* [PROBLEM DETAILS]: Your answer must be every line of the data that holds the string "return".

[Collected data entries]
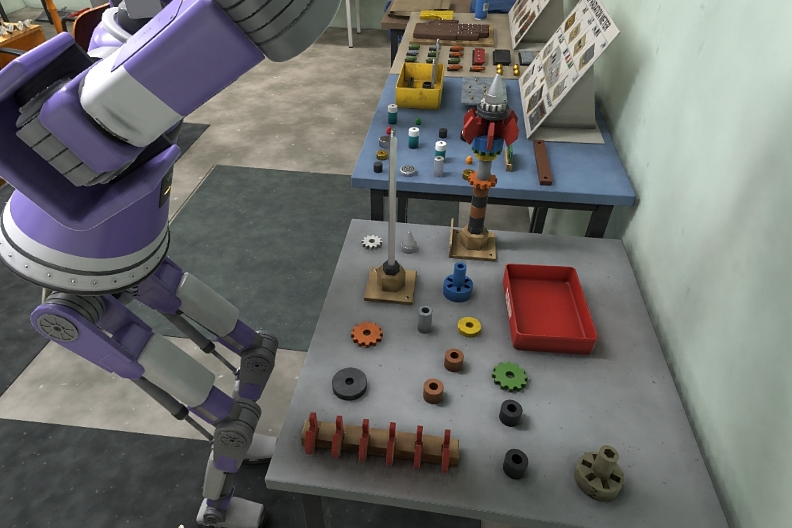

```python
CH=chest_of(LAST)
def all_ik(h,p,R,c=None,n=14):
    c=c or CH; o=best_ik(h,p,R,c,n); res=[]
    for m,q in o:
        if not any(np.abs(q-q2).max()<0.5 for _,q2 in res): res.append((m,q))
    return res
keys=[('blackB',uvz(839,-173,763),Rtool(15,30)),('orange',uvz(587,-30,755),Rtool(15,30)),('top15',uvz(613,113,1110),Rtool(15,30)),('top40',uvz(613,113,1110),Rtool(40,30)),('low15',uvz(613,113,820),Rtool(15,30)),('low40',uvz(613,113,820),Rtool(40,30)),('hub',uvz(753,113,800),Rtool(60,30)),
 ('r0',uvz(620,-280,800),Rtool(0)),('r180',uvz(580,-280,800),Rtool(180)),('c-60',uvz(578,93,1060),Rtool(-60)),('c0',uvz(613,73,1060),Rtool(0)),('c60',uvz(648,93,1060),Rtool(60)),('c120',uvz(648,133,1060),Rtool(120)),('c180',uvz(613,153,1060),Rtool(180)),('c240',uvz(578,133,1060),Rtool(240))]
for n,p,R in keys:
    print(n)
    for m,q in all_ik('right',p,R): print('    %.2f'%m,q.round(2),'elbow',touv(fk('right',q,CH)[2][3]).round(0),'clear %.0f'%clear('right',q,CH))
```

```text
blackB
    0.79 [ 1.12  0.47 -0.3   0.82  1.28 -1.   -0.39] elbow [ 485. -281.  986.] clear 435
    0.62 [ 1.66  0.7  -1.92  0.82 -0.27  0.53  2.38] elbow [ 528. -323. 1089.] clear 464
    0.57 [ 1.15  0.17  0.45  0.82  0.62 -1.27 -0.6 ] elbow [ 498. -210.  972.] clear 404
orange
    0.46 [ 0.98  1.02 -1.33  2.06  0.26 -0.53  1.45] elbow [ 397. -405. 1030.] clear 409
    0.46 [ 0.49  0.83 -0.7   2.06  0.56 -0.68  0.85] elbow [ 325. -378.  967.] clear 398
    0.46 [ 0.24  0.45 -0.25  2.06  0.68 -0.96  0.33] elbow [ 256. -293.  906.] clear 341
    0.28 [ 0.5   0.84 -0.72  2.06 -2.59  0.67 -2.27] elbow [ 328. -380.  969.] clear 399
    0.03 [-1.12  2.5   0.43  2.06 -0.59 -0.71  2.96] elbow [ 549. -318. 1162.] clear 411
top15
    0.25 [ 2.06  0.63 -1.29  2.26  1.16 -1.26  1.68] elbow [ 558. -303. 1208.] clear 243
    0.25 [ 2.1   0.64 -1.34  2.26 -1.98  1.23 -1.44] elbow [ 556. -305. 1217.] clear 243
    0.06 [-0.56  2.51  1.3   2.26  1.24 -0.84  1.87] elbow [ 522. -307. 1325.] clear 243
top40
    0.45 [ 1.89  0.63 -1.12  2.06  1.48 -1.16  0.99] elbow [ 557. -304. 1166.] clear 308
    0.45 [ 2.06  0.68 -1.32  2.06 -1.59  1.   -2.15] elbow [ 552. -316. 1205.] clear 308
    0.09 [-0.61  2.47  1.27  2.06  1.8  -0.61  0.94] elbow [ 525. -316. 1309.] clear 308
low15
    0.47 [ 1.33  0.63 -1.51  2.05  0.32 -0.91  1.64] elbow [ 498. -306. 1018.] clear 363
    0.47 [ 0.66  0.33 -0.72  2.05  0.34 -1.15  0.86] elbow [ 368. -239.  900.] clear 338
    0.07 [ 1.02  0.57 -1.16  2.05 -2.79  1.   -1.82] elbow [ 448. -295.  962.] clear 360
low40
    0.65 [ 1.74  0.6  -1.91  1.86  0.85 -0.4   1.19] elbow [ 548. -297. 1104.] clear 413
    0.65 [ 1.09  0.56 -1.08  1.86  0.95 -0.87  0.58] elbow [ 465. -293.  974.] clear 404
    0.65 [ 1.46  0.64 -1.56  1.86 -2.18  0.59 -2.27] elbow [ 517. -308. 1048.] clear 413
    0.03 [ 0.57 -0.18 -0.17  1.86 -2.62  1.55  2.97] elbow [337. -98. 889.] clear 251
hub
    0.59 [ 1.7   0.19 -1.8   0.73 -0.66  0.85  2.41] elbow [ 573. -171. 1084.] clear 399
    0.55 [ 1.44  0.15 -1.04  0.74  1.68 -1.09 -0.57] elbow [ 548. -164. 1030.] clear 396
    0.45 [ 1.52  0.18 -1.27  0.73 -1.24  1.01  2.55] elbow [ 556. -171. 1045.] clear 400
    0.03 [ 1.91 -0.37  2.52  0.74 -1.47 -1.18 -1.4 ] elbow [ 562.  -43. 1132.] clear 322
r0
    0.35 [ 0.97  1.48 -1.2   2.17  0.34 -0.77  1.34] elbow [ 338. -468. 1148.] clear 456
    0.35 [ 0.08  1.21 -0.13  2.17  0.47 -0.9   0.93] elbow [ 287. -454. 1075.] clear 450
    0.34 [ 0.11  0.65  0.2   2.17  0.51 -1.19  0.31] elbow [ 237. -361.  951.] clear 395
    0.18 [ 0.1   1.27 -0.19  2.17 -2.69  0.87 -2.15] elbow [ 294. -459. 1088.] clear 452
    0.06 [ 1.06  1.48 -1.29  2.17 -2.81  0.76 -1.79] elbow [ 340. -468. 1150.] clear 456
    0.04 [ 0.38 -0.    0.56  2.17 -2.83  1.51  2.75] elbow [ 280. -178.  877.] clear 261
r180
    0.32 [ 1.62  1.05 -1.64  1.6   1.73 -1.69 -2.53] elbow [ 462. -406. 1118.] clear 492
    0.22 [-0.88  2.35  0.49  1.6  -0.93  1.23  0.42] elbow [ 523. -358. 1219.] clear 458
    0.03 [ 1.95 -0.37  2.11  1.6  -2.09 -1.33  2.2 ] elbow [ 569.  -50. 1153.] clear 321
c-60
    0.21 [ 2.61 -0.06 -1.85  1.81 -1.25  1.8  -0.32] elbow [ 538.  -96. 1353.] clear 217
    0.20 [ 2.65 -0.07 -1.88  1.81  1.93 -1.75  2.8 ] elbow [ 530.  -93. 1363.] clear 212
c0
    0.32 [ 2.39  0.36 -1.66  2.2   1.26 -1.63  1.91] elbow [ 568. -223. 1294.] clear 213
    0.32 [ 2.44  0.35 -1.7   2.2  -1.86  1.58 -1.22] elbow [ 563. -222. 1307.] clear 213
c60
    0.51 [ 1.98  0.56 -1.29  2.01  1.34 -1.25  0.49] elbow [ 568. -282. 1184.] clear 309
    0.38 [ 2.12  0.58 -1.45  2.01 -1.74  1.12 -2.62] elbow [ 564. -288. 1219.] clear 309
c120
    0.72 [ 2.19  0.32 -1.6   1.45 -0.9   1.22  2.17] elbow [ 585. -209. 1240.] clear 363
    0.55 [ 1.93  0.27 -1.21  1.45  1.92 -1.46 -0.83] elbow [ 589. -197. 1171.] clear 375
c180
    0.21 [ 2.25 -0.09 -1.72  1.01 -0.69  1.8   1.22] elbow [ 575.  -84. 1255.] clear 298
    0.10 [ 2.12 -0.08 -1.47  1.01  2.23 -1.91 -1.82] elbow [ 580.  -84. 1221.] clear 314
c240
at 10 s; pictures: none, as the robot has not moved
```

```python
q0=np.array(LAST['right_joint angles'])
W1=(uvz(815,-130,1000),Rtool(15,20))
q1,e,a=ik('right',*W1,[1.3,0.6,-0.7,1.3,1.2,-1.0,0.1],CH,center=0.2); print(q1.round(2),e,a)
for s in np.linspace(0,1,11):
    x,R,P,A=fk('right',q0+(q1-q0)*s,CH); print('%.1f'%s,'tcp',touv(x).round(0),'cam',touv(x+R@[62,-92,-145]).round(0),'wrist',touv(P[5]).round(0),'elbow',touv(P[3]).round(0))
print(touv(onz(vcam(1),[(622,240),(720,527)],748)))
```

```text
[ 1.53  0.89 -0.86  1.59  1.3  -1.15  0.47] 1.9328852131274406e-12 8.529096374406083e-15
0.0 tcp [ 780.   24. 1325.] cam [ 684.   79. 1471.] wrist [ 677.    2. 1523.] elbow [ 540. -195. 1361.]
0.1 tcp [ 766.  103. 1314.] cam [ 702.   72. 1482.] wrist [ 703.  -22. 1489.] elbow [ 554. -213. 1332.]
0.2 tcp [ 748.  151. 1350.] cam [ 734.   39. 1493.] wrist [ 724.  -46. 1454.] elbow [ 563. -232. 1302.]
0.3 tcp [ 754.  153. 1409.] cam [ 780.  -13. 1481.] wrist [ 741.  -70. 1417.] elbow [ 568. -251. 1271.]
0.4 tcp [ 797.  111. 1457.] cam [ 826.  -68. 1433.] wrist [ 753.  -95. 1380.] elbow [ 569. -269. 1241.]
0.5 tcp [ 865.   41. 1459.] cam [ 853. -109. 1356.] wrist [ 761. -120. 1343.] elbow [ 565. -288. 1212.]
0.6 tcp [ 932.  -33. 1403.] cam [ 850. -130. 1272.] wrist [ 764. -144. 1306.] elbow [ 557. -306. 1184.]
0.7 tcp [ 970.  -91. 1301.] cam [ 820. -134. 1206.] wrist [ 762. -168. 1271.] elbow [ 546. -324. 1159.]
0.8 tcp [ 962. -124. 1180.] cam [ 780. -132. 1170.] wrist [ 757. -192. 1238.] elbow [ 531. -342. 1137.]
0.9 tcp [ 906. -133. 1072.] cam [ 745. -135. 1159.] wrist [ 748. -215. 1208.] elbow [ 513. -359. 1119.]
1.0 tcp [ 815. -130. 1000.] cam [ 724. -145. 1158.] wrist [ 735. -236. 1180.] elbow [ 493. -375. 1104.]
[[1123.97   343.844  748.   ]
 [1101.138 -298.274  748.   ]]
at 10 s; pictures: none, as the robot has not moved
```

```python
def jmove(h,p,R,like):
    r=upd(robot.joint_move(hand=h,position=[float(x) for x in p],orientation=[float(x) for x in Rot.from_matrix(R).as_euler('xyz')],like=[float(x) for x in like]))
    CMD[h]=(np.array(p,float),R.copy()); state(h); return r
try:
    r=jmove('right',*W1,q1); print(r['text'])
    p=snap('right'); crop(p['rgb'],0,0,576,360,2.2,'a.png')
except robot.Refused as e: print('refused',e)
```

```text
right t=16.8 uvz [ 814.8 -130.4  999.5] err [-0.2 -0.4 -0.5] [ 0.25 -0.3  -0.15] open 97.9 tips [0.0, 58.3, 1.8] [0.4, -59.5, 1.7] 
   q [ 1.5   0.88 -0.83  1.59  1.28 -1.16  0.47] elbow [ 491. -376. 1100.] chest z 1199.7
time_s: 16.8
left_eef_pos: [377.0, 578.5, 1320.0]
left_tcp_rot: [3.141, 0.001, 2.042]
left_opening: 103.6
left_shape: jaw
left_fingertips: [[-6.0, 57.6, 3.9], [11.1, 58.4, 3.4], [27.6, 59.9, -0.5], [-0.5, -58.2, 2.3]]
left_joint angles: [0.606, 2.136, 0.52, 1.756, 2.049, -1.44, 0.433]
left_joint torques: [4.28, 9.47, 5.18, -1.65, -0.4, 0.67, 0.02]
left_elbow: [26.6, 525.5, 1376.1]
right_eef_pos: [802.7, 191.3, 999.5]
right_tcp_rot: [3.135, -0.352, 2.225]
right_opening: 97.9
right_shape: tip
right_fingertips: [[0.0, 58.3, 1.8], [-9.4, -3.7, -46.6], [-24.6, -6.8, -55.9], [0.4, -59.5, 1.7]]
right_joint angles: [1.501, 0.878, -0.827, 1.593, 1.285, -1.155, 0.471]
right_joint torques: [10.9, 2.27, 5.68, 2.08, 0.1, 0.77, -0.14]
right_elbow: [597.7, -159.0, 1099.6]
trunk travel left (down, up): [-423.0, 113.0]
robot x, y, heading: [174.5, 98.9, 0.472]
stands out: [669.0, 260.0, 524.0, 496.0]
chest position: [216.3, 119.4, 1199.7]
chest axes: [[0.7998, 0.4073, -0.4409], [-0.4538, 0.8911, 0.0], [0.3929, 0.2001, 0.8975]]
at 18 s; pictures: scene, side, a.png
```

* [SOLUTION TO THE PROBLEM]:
    return res
    CMD[h]=(np.array(p,float),R.copy()); state(h); return r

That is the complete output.